Cf. Martin v. First Security Nat’l Bank & Trust Co. (In re Butcher),
67 B.R. 102 (Bankr.E.D.Tenn. 1986) (no basis for tolling § 546(a) limitation period where the trustee does not allege concealment or continuing fraud),
appeal docketed,
No. 3-86-919 (E.D.Tenn. Dec. 23, 1986). Accepting the allegations of the complaint as true for the purpose of ruling on Bailey’s motion to dismiss, because Martin alleges C.H. Butcher, Jr. fraudulently concealed his ownership of the
Th%
coupons and the transfer thereof, the § 546(a) limitation period was tolled until discovery of the concealment (on or about April 23, 1986, according to Martin).
Ill
Turning to Bailey’s contention Martin has no cause of action against him pursuant to either Bankruptcy Code § 542 or § 549, the court notes that in ruling on a motion to dismiss the complaint is construed in a light most favorable to the complainant. “[A] complaint should not be dismissed for failure to state a claim unless it appears beyond doubt that the plaintiff can prove no set of facts in support of his claim which would entitle him to relief.”
Conley v. Gibson,
355 U.S. 41, 45-46, 78 S.Ct. 99, 102, 2 L.Ed.2d (1957) (footnote omitted).

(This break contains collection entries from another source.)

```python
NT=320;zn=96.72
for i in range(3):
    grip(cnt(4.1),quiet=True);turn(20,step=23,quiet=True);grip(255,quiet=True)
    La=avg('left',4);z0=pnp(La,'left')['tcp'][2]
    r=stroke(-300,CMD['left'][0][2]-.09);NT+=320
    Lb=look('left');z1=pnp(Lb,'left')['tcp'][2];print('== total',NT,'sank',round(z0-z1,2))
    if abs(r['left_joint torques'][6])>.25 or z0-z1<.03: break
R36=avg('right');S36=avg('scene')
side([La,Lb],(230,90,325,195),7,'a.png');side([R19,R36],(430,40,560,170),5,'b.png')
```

While Martin does not explicitly allege the
ll/i%
coupons were directly transferred by Butcher to Bailey, he does allege that Bailey obtained possession of at least three of the 7V4% coupons. This allegation clearly states a cause of action under § 542, which, with exceptions immaterial, requires the turnover “of property that the trustee may use, sell, or lease ... unless such property is of inconsequential value or benefit to the estate.” Further, under the applicable standard for ruling on motions to dismiss, the court declines to find that Martin does not have a cause of action against Bailey under § 549. Martin may be able to prove that Bailey received the three coupons postpetition from C.H. Butcher, Jr.
Defendant Bailey’s motion to dismiss the amended complaint filed January 29, 1987, will be denied.